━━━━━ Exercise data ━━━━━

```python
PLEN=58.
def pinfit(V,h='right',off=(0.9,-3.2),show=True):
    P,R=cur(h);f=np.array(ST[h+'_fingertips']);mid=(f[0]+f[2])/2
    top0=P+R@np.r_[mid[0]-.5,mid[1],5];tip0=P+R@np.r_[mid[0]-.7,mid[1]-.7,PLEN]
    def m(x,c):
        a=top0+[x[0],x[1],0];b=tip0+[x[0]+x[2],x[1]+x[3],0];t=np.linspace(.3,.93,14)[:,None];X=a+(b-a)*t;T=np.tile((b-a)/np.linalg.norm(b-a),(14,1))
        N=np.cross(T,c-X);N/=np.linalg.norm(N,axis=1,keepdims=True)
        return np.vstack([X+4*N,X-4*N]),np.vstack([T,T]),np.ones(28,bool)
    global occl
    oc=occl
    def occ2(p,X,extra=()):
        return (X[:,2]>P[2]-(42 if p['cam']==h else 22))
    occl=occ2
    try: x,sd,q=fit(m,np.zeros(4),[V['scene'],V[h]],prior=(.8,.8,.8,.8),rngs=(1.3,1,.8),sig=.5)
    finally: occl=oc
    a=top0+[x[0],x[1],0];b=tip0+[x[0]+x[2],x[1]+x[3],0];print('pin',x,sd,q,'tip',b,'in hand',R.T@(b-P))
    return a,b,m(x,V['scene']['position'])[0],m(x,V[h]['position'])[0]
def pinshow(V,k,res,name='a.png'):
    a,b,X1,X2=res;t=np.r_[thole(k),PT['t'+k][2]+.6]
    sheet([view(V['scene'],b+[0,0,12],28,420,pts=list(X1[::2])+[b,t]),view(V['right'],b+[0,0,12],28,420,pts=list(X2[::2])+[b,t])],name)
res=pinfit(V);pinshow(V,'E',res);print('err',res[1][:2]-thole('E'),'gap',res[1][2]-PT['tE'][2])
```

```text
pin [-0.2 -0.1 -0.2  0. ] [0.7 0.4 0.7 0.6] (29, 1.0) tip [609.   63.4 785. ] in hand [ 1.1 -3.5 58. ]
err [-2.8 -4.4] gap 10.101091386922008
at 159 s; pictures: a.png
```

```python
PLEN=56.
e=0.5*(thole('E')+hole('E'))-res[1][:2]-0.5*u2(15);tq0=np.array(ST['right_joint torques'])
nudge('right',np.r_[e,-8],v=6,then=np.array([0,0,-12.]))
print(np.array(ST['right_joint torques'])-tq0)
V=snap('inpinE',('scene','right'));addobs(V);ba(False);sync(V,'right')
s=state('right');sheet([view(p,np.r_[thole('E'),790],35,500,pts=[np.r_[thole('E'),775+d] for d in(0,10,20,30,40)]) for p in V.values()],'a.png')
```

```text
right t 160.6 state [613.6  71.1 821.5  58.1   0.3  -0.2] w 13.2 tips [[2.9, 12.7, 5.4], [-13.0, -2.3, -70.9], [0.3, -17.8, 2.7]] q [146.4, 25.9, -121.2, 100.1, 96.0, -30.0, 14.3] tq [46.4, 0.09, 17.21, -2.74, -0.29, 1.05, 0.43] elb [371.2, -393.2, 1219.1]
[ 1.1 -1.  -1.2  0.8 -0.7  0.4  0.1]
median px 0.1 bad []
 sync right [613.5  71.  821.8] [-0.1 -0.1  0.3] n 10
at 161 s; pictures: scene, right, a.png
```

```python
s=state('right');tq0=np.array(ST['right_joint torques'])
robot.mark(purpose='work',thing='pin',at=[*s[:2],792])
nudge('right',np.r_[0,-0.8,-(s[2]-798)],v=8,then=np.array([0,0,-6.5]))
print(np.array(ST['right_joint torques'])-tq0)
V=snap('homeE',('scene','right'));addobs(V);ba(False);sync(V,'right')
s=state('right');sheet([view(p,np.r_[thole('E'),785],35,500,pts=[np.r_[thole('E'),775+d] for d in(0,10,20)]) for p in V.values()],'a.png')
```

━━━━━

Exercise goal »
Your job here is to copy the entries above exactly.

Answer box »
```python
PLEN=58.
def pinfit(V,h='right',off=(0.9,-3.2),show=True):
    P,R=cur(h);f=np.array(ST[h+'_fingertips']);mid=(f[0]+f[2])/2
    top0=P+R@np.r_[mid[0]-.5,mid[1],5];tip0=P+R@np.r_[mid[0]-.7,mid[1]-.7,PLEN]
    def m(x,c):
        a=top0+[x[0],x[1],0];b=tip0+[x[0]+x[2],x[1]+x[3],0];t=np.linspace(.3,.93,14)[:,None];X=a+(b-a)*t;T=np.tile((b-a)/np.linalg.norm(b-a),(14,1))
        N=np.cross(T,c-X);N/=np.linalg.norm(N,axis=1,keepdims=True)
        return np.vstack([X+4*N,X-4*N]),np.vstack([T,T]),np.ones(28,bool)
    global occl
    oc=occl
    def occ2(p,X,extra=()):
        return (X[:,2]>P[2]-(42 if p['cam']==h else 22))
    occl=occ2
    try: x,sd,q=fit(m,np.zeros(4),[V['scene'],V[h]],prior=(.8,.8,.8,.8),rngs=(1.3,1,.8),sig=.5)
    finally: occl=oc
    a=top0+[x[0],x[1],0];b=tip0+[x[0]+x[2],x[1]+x[3],0];print('pin',x,sd,q,'tip',b,'in hand',R.T@(b-P))
    return a,b,m(x,V['scene']['position'])[0],m(x,V[h]['position'])[0]
def pinshow(V,k,res,name='a.png'):
    a,b,X1,X2=res;t=np.r_[thole(k),PT['t'+k][2]+.6]
    sheet([view(V['scene'],b+[0,0,12],28,420,pts=list(X1[::2])+[b,t]),view(V['right'],b+[0,0,12],28,420,pts=list(X2[::2])+[b,t])],name)
res=pinfit(V);pinshow(V,'E',res);print('err',res[1][:2]-thole('E'),'gap',res[1][2]-PT['tE'][2])
```

```text
pin [-0.2 -0.1 -0.2  0. ] [0.7 0.4 0.7 0.6] (29, 1.0) tip [609.   63.4 785. ] in hand [ 1.1 -3.5 58. ]
err [-2.8 -4.4] gap 10.101091386922008
at 159 s; pictures: a.png
```

```python
PLEN=56.
e=0.5*(thole('E')+hole('E'))-res[1][:2]-0.5*u2(15);tq0=np.array(ST['right_joint torques'])
nudge('right',np.r_[e,-8],v=6,then=np.array([0,0,-12.]))
print(np.array(ST['right_joint torques'])-tq0)
V=snap('inpinE',('scene','right'));addobs(V);ba(False);sync(V,'right')
s=state('right');sheet([view(p,np.r_[thole('E'),790],35,500,pts=[np.r_[thole('E'),775+d] for d in(0,10,20,30,40)]) for p in V.values()],'a.png')
```

```text
right t 160.6 state [613.6  71.1 821.5  58.1   0.3  -0.2] w 13.2 tips [[2.9, 12.7, 5.4], [-13.0, -2.3, -70.9], [0.3, -17.8, 2.7]] q [146.4, 25.9, -121.2, 100.1, 96.0, -30.0, 14.3] tq [46.4, 0.09, 17.21, -2.74, -0.29, 1.05, 0.43] elb [371.2, -393.2, 1219.1]
[ 1.1 -1.  -1.2  0.8 -0.7  0.4  0.1]
median px 0.1 bad []
 sync right [613.5  71.  821.8] [-0.1 -0.1  0.3] n 10
at 161 s; pictures: scene, right, a.png
```

```python
s=state('right');tq0=np.array(ST['right_joint torques'])
robot.mark(purpose='work',thing='pin',at=[*s[:2],792])
nudge('right',np.r_[0,-0.8,-(s[2]-798)],v=8,then=np.array([0,0,-6.5]))
print(np.array(ST['right_joint torques'])-tq0)
V=snap('homeE',('scene','right'));addobs(V);ba(False);sync(V,'right')
s=state('right');sheet([view(p,np.r_[thole('E'),785],35,500,pts=[np.r_[thole('E'),775+d] for d in(0,10,20)]) for p in V.values()],'a.png')
```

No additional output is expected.